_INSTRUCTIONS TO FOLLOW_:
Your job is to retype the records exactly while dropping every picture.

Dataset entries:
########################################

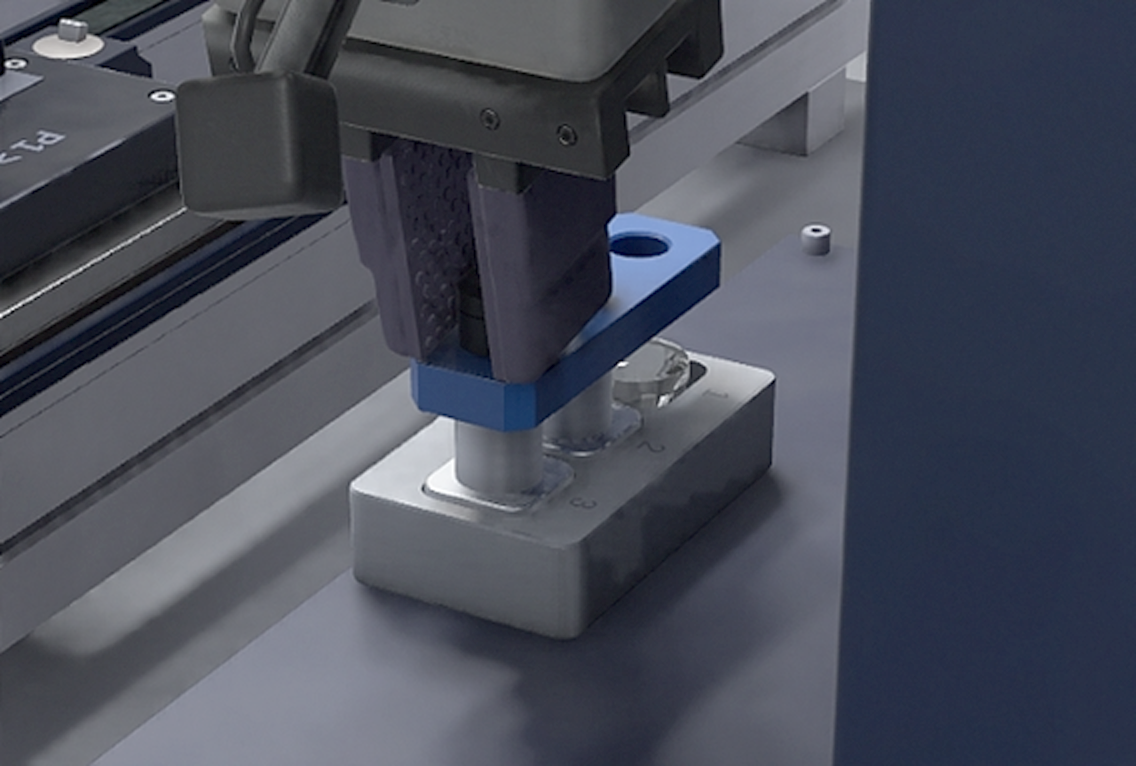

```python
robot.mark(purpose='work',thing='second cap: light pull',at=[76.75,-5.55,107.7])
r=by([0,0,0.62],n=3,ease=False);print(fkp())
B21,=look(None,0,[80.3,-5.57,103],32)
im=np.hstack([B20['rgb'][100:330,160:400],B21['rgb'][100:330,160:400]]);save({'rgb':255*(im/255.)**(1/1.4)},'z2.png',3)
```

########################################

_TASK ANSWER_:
```python
robot.mark(purpose='work',thing='second cap: light pull',at=[76.75,-5.55,107.7])
r=by([0,0,0.62],n=3,ease=False);print(fkp())
B21,=look(None,0,[80.3,-5.57,103],32)
im=np.hstack([B20['rgb'][100:330,160:400],B21['rgb'][100:330,160:400]]);save({'rgb':255*(im/255.)**(1/1.4)},'z2.png',3)
```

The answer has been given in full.